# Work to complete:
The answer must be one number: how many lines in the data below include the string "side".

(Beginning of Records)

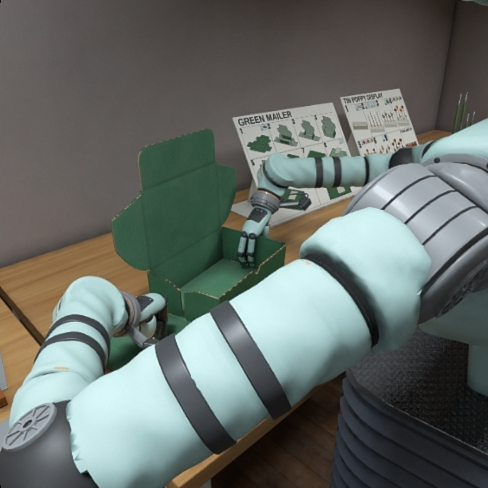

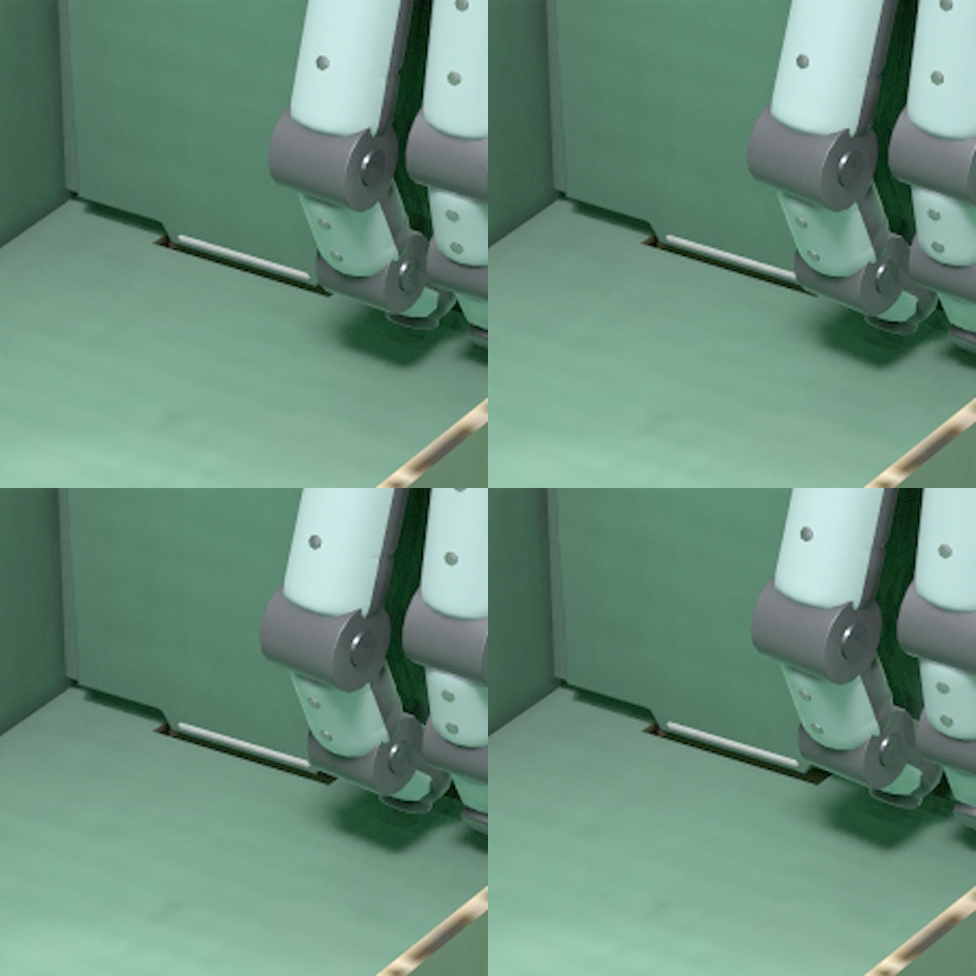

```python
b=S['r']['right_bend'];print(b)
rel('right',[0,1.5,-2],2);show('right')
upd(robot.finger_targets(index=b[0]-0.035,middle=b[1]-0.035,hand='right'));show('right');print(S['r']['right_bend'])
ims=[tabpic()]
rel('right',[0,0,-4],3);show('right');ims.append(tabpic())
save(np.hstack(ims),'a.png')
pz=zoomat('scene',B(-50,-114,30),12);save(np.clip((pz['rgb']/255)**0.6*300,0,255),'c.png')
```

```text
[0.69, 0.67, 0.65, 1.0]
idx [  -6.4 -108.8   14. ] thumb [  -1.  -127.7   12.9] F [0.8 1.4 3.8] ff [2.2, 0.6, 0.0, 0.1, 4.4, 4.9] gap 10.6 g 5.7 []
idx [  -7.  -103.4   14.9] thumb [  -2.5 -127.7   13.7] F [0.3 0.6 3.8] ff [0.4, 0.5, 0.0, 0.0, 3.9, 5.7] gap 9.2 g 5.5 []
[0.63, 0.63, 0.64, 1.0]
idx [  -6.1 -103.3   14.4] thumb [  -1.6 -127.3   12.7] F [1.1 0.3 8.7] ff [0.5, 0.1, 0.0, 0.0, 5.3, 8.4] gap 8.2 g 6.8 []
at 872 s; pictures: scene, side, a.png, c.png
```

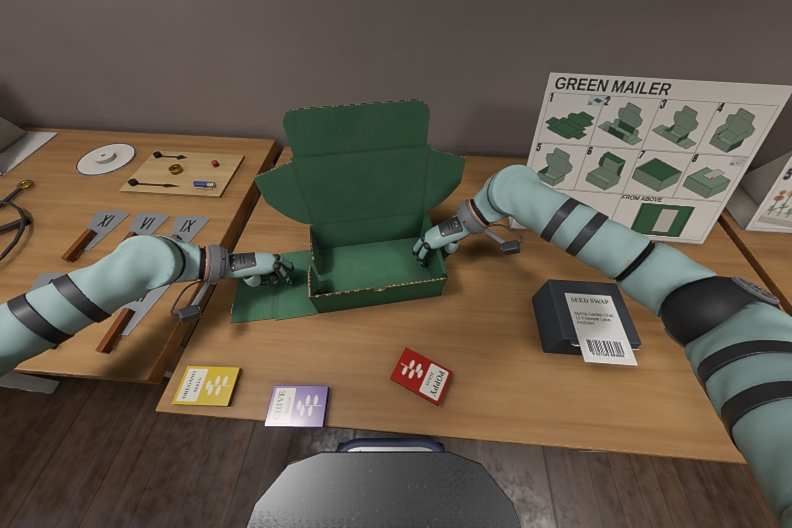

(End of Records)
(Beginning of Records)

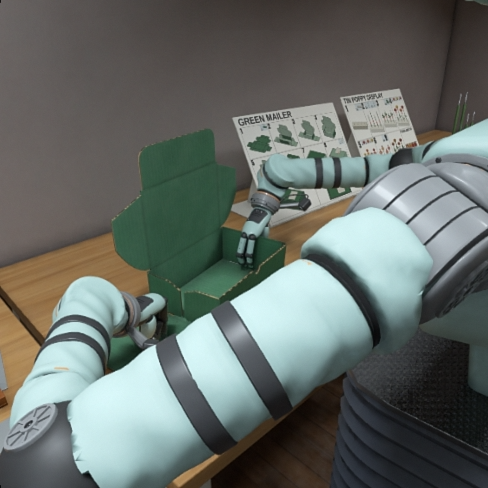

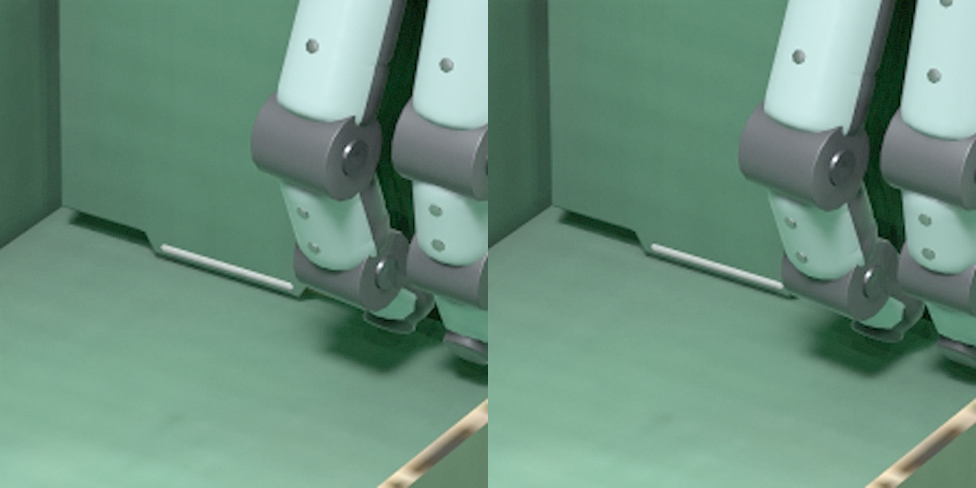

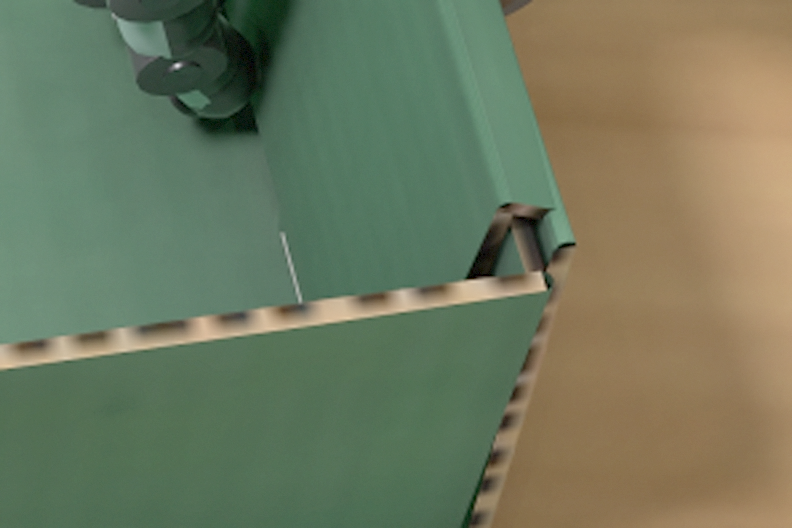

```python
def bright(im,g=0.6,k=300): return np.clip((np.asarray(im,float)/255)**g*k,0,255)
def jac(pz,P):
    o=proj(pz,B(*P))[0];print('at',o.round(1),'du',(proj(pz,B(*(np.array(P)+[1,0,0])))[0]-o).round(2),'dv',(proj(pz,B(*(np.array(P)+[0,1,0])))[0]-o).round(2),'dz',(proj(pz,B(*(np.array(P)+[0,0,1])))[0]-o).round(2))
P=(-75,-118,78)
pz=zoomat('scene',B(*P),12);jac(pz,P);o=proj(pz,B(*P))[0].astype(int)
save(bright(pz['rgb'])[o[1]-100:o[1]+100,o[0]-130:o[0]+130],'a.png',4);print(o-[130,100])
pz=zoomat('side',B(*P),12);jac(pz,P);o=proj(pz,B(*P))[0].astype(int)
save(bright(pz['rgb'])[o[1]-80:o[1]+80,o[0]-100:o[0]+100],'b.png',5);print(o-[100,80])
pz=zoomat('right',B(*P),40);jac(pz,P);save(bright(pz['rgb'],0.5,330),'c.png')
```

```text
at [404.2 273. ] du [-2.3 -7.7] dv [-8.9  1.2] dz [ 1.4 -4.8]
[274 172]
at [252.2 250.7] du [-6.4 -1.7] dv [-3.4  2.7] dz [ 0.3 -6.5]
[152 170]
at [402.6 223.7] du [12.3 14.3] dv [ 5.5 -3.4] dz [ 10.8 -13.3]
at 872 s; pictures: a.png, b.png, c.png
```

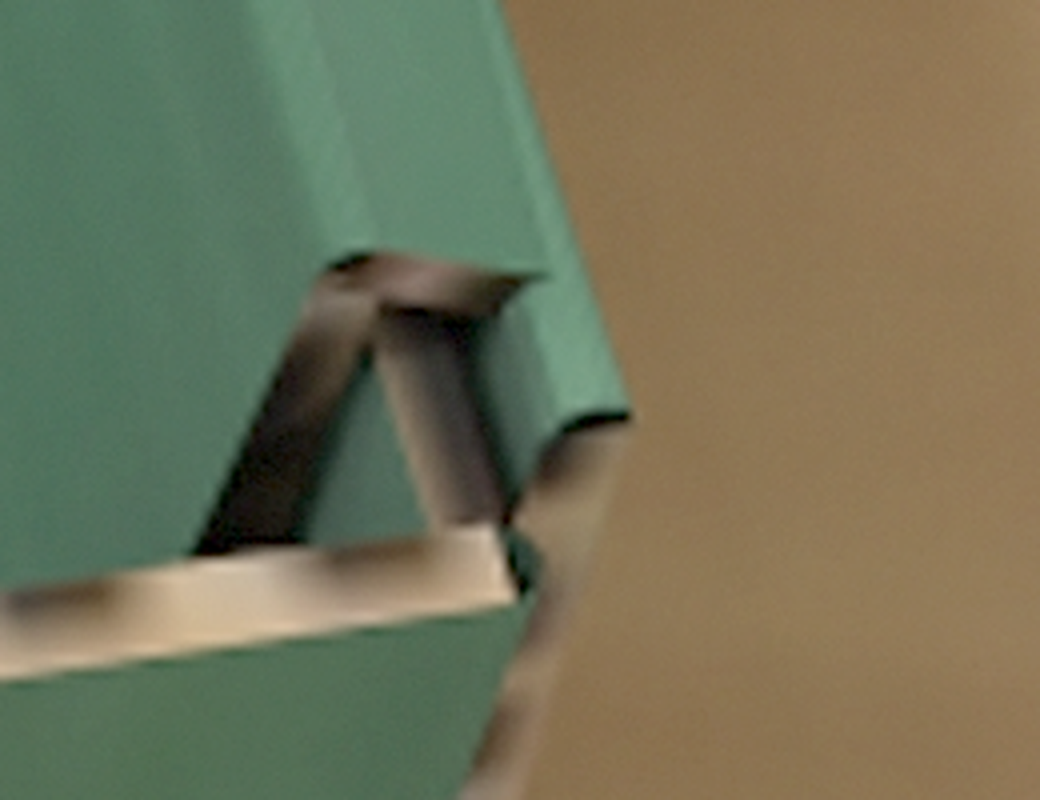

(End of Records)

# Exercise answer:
2